Mehmet YILDIRIM

Mehmet YILDIRIM

Mehmet Yıldırım, 2 Eylül 1980 tarihinde Gaziantep'in Yavuzeli ilçesine bağlı Sarılar köyünde doğdu. İlk ve orta öğrenimini GAP Görme Engelliler ve Sanat Ortaokulu'nda tamamladıktan sonra, lise eğitimini Şehit Şahin Lisesi'nde sürdürdü.

 

1999 yılında Gaziantep Üniversitesi Fen-Edebiyat Fakültesi Türk Dili ve Edebiyatı Bölümü’nü kazandı ve 2003 yılında buradan mezun oldu. Eğitimine devam eden Yıldırım, 2004 yılında Gaziantep Üniversitesi Sosyal Bilimler Enstitüsü’nde pedagojik formasyon eğitimi alarak yüksek lisansını tamamladı.

 

Meslek hayatına öğretmen olarak adım atan Mehmet Yıldırım, 2010 yılından itibaren mezun olduğu Şehit Şahin Mesleki ve Teknik Anadolu Lisesi'nde Türk Dili ve Edebiyatı öğretmeni olarak görev yapmaktadır. Eğitim alanındaki çalışmalarının yanı sıra, sivil toplum faaliyetlerinde de aktif bir rol üstlenmiştir. 2023 yılından itibaren Körleri Eğitim ve Kalkındırma Derneği Gaziantep Şubesi Başkanı olarak görev yapmakta olup, görme engellilerin eğitimi ve toplumsal katılımı konusunda önemli çalışmalara imza atmaktadır.

 

Eğitimci kimliği ve sivil toplum alanındaki çalışmalarıyla dikkat çeken Mehmet Yıldırım, hayatını eğitim ve toplumsal gelişime adamış bir isimdir.

Atatürk'ün Engelli Bireylere Bakışı

Mustafa Kemal Atatürk, toplumun her kesimine olduğu gibi engelli bireylere de büyük bir sevgi ve saygı besleyen bir liderdi. O, engelliliği bir eksiklik değil, bir mücadele vesilesi olarak görmüş; toplumsal kalkınmanın engelli bireylerin de dahil olduğu kapsayıcı bir anlayışla gerçekleşebileceğine inanmıştır.

Mustafa Kemal Atatürk, toplumun her kesimine olduğu gibi engelli bireylere de büyük bir sevgi ve saygı besleyen bir liderdi. O, engelliliği bir eksiklik değil, bir mücadele vesilesi olarak görmüş; toplumsal kalkınmanın engelli bireylerin de dahil olduğu kapsayıcı bir anlayışla gerçekleşebileceğine inanmıştır.

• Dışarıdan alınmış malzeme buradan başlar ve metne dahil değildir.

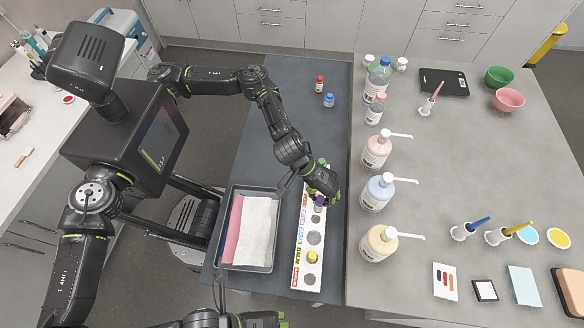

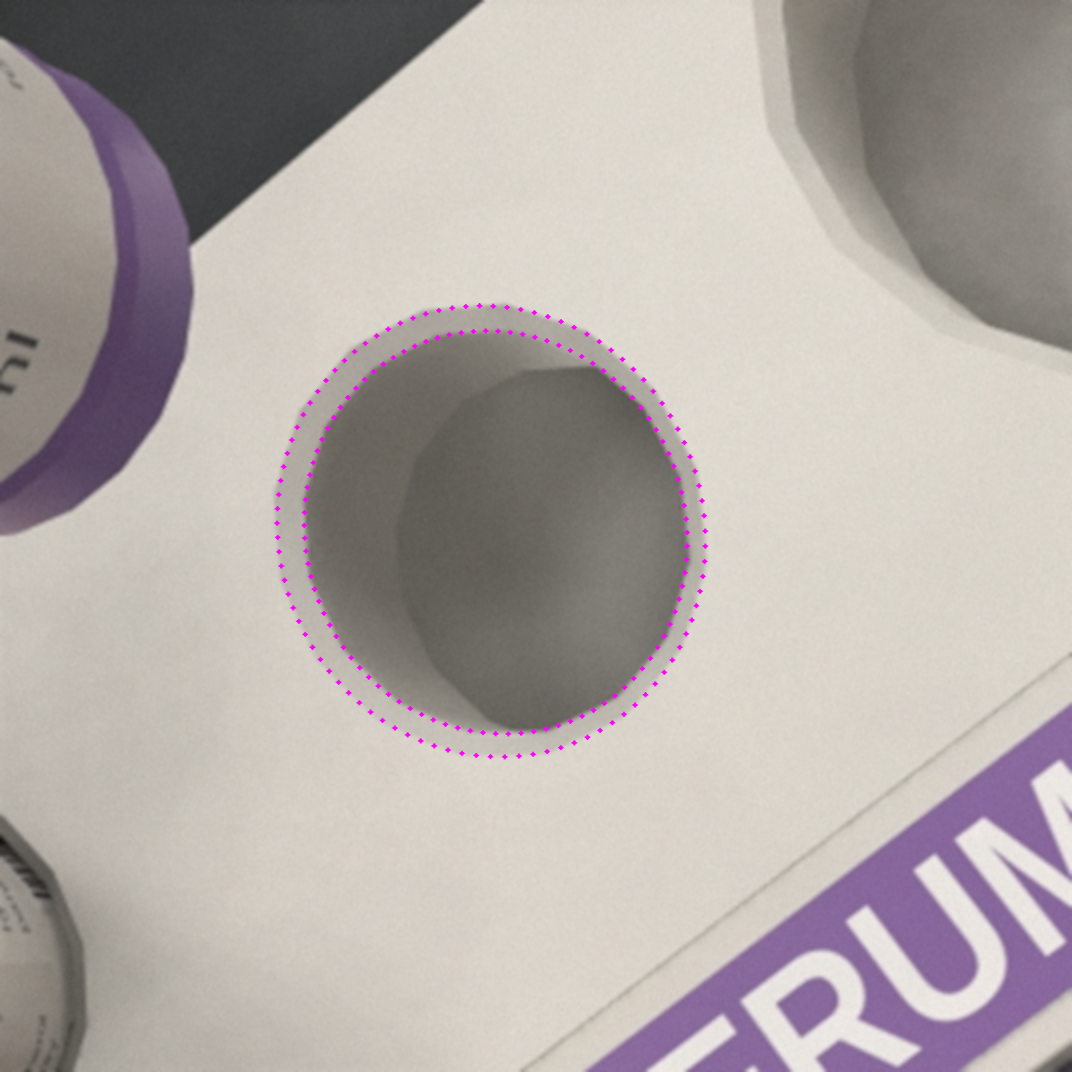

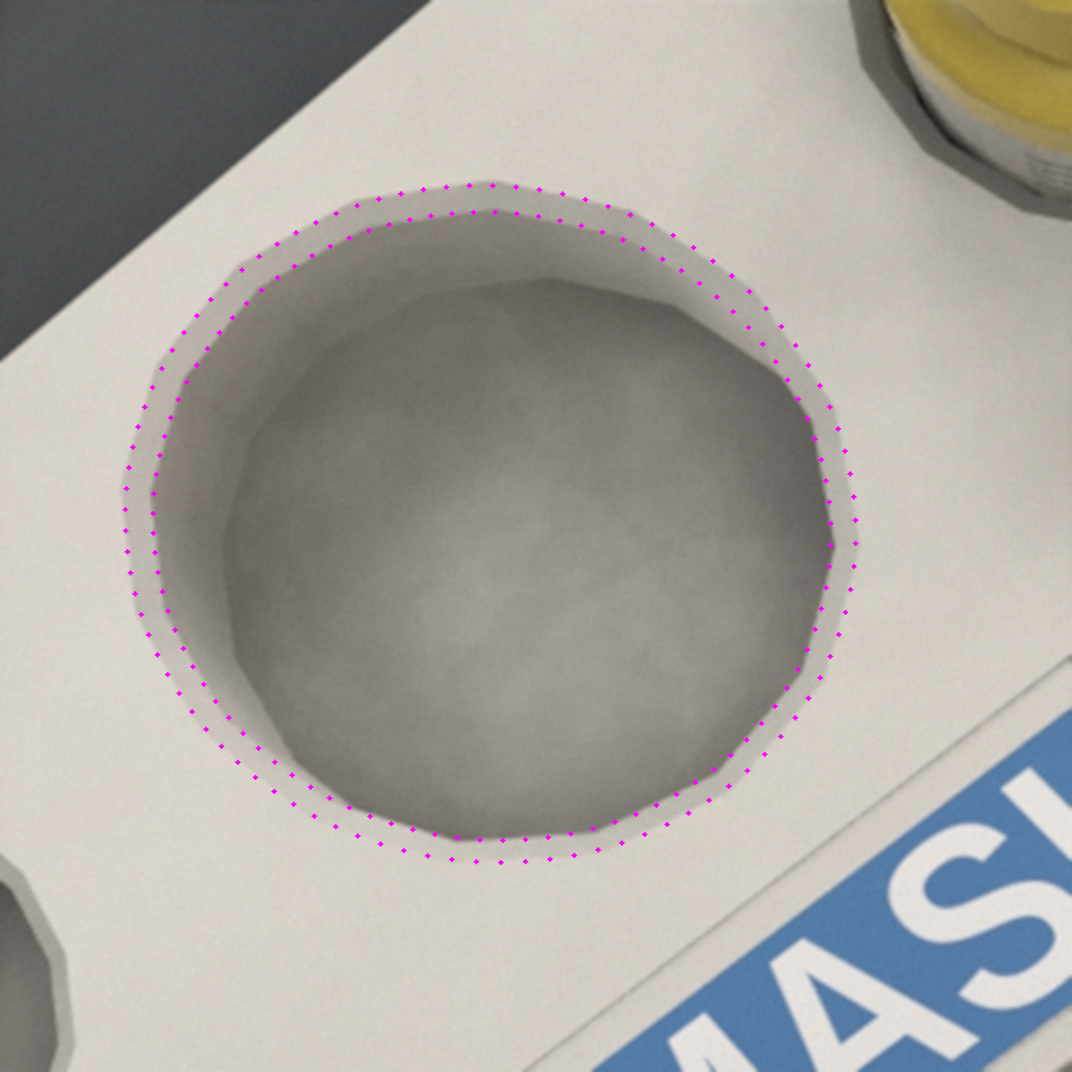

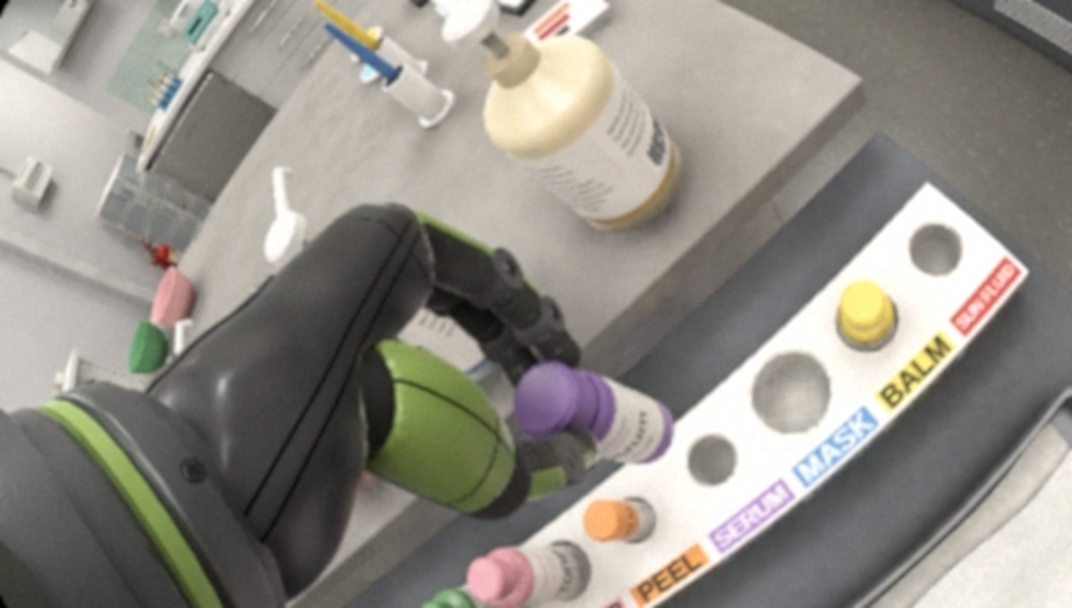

Atatürk'ün engellilere olan duyarlılığına dair en bilinen örneklerden biri, Kurtuluş Savaşı yıllarında Gazi olmuş askerlerle kurduğu güçlü bağdır. Savaşta uzuvlarını kaybeden, görme ya da işitme duyusunu yitiren gazilere karşı derin bir saygı duyan Atatürk, onların fedakârlığını her fırsatta dile getirmiştir. Bir gün, cephede bacağını kaybetmiş bir askeri ziyaret ettiğinde, ona şöyle demiştir: "Sen yalnızca bedeninden bir parça verdin, bu millet ise sana sonsuz minnettarlığını borçlu." Bu sözler, onun engellilere bakış açısını açıkça yansıtır.

Yine Dolmabahçe Sarayı’nda düzenlenen bir kabul töreninde, işitme engelli bir çocuğun Atatürk'le tanışma isteği dile getirilir. Atatürk, bu isteği memnuniyetle kabul eder. Çocukla göz teması kurarak onunla elleriyle iletişim kurmaya çalışır ve çocukla dakikalarca ilgilenir. O sırada yanındakilere “Onların gözlerine bakın, her şey orada” diyerek empati kurmanın önemini vurgular.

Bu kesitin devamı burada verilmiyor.